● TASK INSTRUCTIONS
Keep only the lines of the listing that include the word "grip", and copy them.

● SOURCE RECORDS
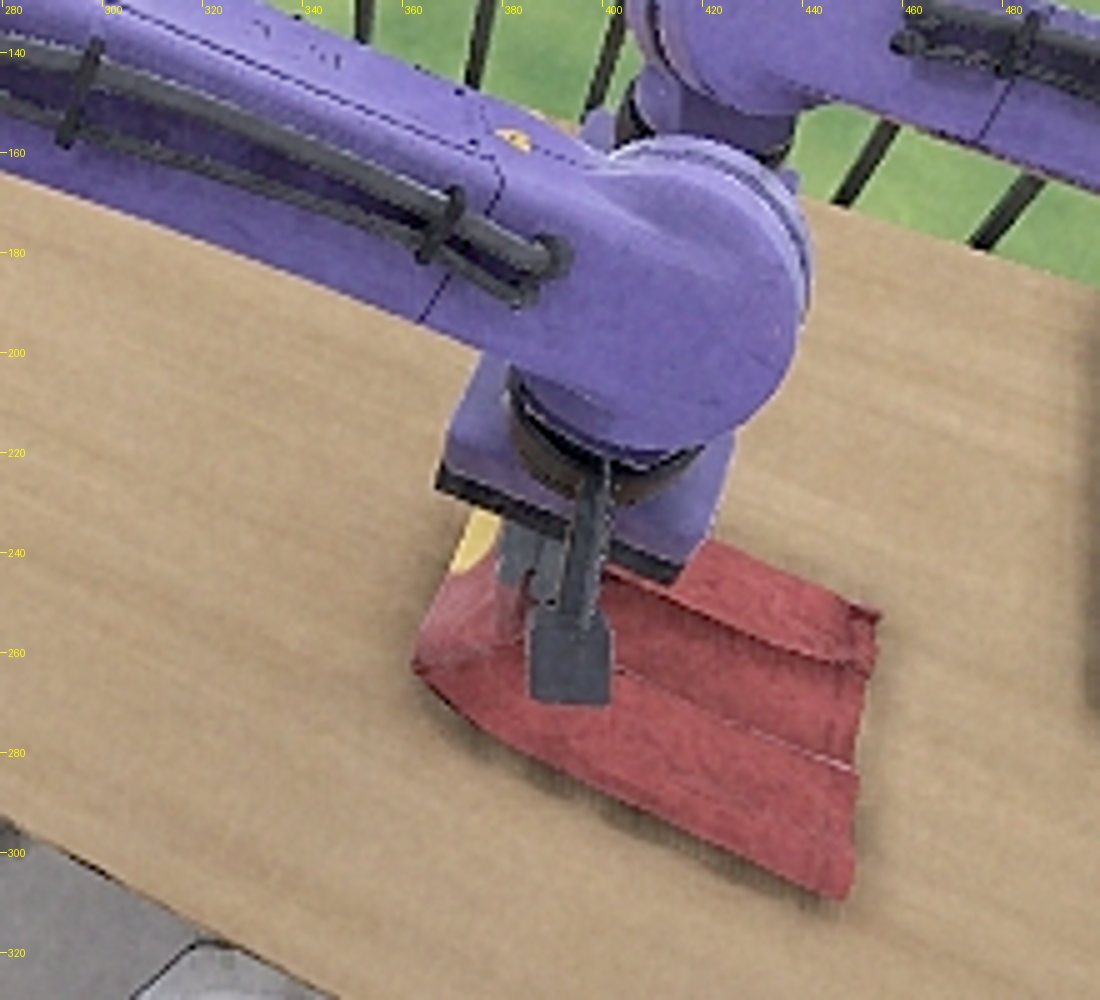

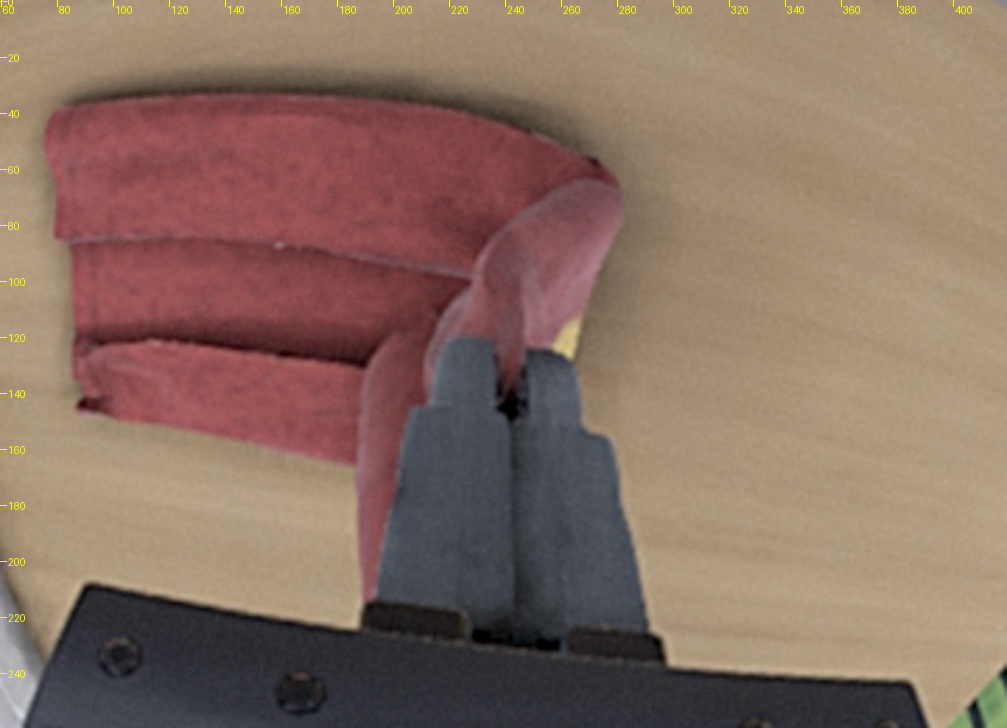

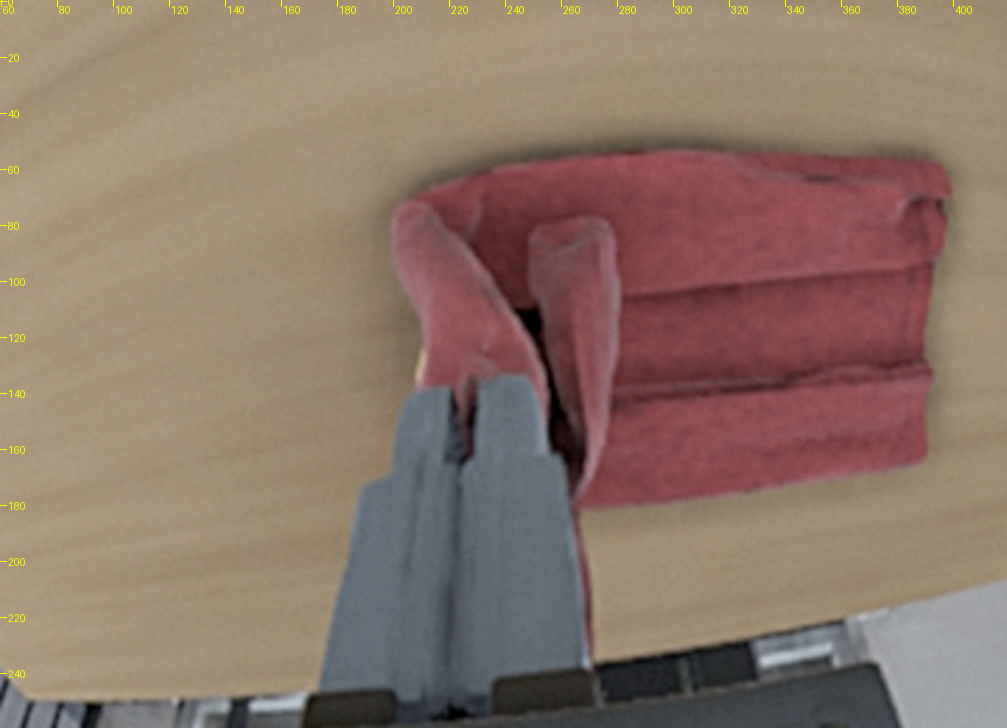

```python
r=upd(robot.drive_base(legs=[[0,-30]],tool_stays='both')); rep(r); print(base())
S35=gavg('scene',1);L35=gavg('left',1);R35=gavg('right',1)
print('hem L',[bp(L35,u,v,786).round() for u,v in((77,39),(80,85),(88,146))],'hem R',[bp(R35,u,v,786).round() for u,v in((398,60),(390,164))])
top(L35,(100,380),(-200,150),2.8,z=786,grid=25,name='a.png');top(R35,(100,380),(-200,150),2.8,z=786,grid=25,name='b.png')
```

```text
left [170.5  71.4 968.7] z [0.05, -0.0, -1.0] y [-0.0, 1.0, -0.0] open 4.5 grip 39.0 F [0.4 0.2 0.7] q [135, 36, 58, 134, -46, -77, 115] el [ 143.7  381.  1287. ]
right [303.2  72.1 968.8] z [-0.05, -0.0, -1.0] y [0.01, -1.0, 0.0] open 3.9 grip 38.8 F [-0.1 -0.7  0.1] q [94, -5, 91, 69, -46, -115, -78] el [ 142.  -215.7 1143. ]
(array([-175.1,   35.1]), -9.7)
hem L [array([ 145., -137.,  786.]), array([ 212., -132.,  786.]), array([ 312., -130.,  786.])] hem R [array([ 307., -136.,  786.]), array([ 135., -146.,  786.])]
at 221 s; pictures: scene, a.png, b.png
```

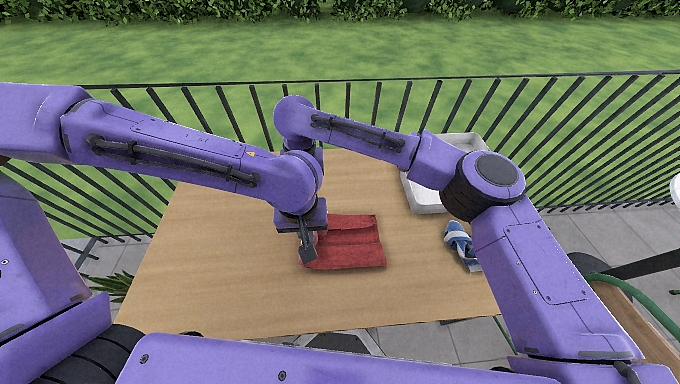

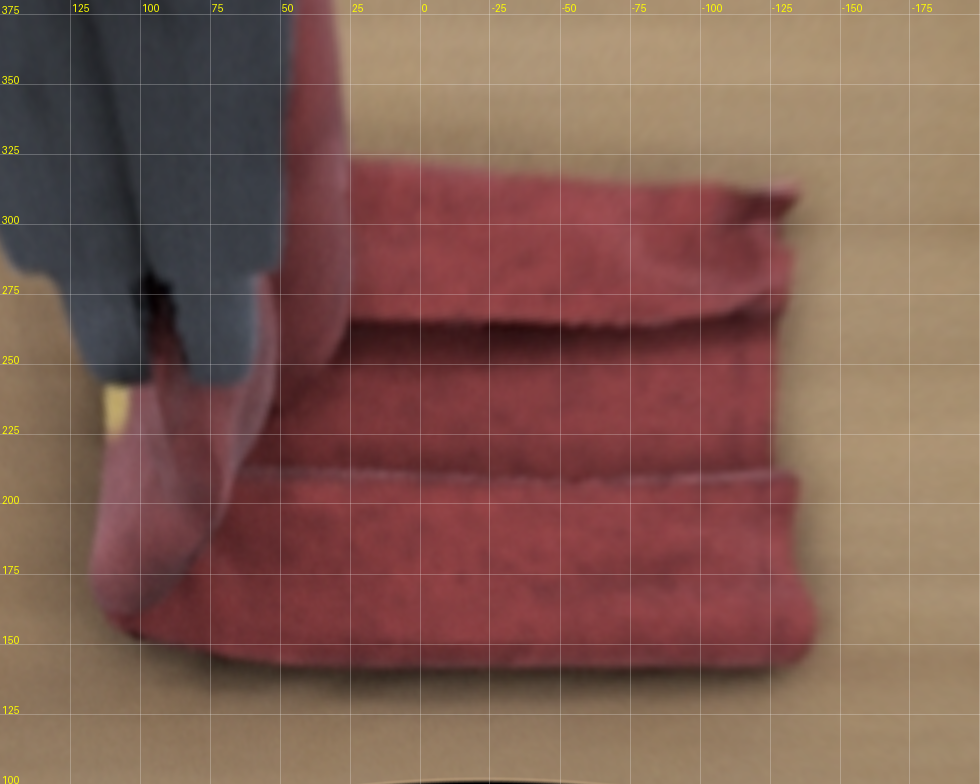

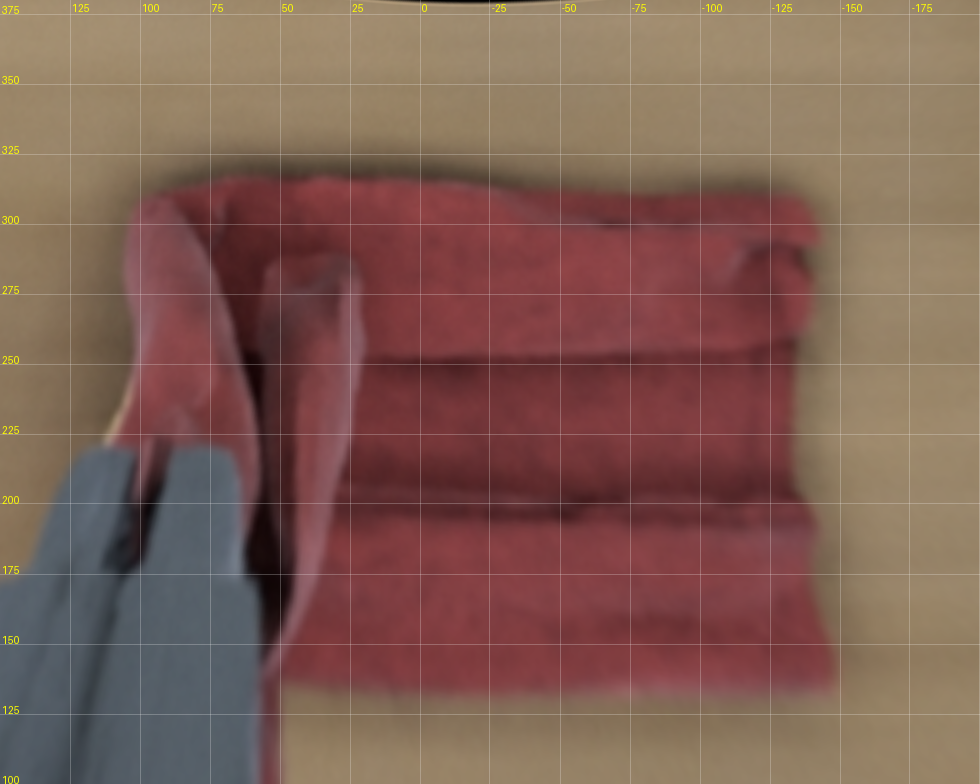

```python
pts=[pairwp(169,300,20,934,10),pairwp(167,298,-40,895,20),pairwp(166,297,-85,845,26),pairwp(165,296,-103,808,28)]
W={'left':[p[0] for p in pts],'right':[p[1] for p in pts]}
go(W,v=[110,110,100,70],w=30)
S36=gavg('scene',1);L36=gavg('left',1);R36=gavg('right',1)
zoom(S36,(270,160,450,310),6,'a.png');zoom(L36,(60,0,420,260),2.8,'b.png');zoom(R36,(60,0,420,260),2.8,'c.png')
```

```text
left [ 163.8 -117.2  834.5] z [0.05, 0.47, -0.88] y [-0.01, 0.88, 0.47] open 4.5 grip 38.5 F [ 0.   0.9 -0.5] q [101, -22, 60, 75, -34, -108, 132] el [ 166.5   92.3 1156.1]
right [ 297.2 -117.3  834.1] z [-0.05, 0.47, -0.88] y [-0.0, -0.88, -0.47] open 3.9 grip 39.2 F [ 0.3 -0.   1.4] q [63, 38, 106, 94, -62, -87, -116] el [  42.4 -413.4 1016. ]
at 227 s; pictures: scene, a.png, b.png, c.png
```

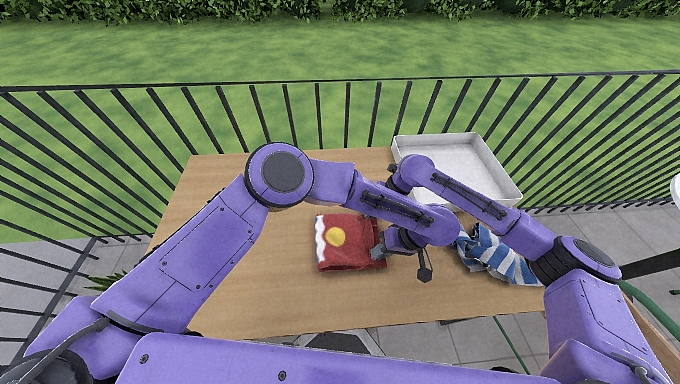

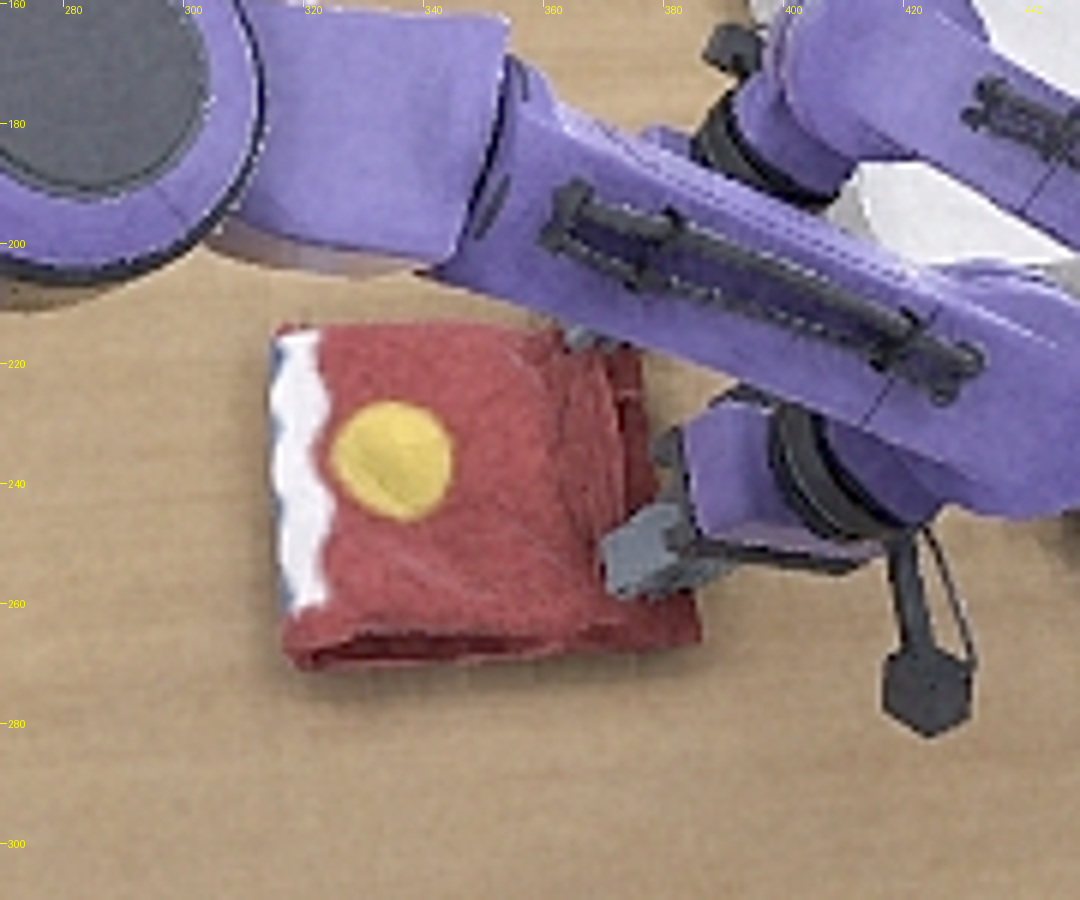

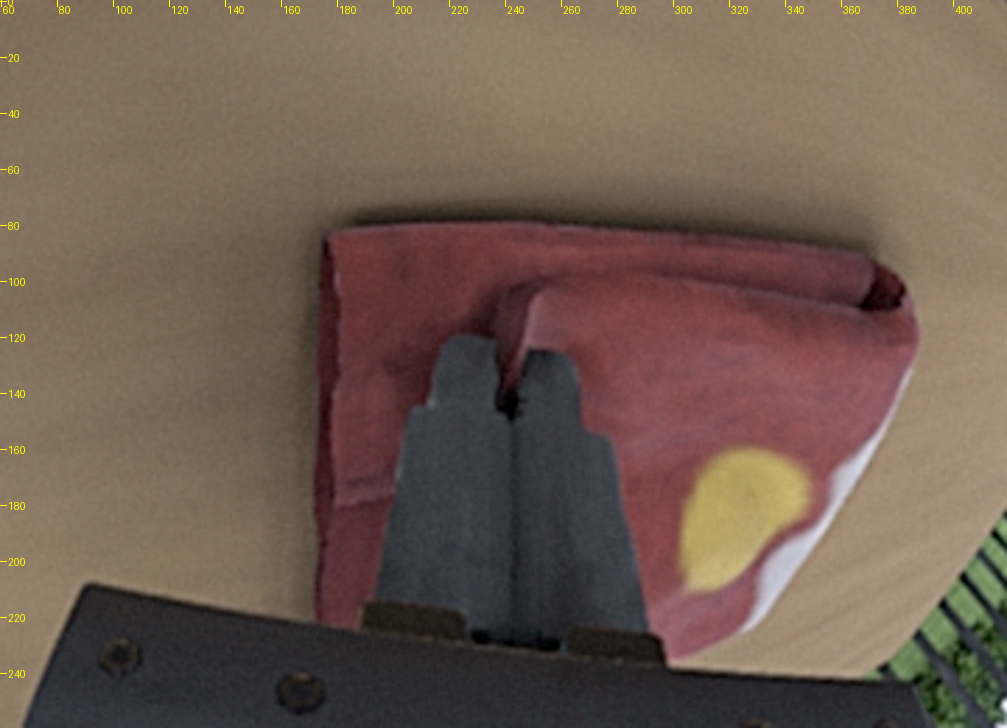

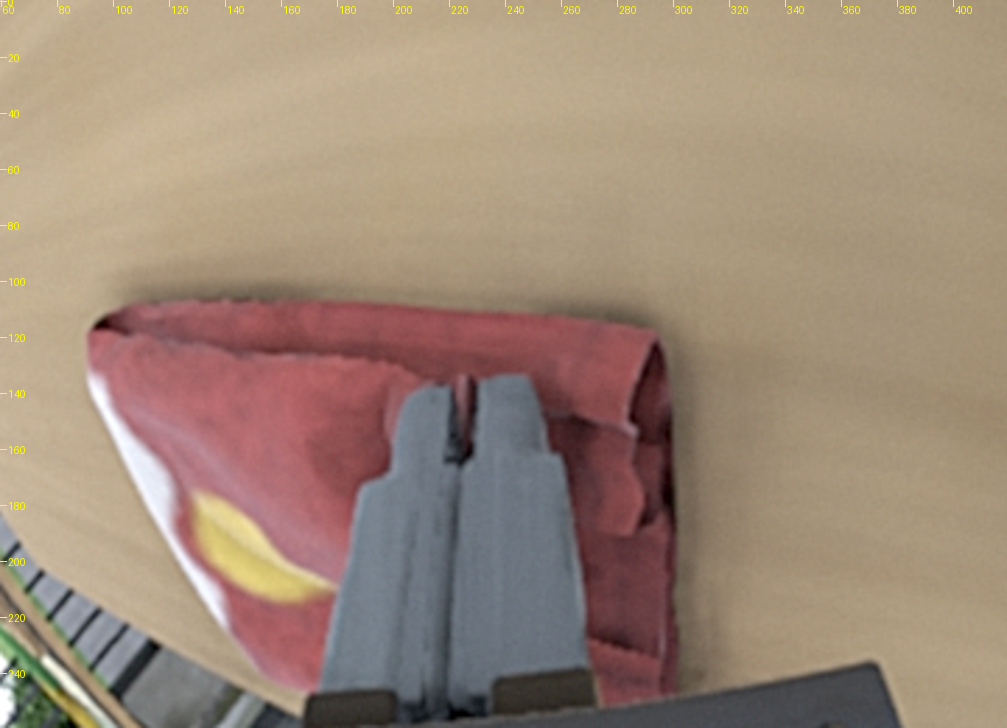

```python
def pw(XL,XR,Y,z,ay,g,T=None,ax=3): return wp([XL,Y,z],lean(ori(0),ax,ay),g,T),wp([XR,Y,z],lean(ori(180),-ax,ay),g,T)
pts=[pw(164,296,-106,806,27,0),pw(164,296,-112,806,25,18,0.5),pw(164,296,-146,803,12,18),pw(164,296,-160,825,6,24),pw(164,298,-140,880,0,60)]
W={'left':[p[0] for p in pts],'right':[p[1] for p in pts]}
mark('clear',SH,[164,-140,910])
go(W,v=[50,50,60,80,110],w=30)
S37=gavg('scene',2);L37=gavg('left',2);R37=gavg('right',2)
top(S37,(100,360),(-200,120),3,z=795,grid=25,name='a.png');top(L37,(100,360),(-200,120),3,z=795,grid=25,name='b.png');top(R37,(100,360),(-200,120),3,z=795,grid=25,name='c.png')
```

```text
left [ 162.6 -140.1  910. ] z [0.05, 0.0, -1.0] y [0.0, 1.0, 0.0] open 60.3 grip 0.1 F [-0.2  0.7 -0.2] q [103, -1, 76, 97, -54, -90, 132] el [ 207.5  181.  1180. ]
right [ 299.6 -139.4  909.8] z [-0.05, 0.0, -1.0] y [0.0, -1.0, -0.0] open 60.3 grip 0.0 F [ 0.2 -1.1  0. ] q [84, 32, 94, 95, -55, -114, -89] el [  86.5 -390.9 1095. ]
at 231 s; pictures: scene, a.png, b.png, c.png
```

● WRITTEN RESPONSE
left [170.5  71.4 968.7] z [0.05, -0.0, -1.0] y [-0.0, 1.0, -0.0] open 4.5 grip 39.0 F [0.4 0.2 0.7] q [135, 36, 58, 134, -46, -77, 115] el [ 143.7  381.  1287. ]
right [303.2  72.1 968.8] z [-0.05, -0.0, -1.0] y [0.01, -1.0, 0.0] open 3.9 grip 38.8 F [-0.1 -0.7  0.1] q [94, -5, 91, 69, -46, -115, -78] el [ 142.  -215.7 1143. ]
left [ 163.8 -117.2  834.5] z [0.05, 0.47, -0.88] y [-0.01, 0.88, 0.47] open 4.5 grip 38.5 F [ 0.   0.9 -0.5] q [101, -22, 60, 75, -34, -108, 132] el [ 166.5   92.3 1156.1]
right [ 297.2 -117.3  834.1] z [-0.05, 0.47, -0.88] y [-0.0, -0.88, -0.47] open 3.9 grip 39.2 F [ 0.3 -0.   1.4] q [63, 38, 106, 94, -62, -87, -116] el [  42.4 -413.4 1016. ]
left [ 162.6 -140.1  910. ] z [0.05, 0.0, -1.0] y [0.0, 1.0, 0.0] open 60.3 grip 0.1 F [-0.2  0.7 -0.2] q [103, -1, 76, 97, -54, -90, 132] el [ 207.5  181.  1180. ]
right [ 299.6 -139.4  909.8] z [-0.05, 0.0, -1.0] y [0.0, -1.0, -0.0] open 60.3 grip 0.0 F [ 0.2 -1.1  0. ] q [84, 32, 94, 95, -55, -114, -89] el [  86.5 -390.9 1095. ]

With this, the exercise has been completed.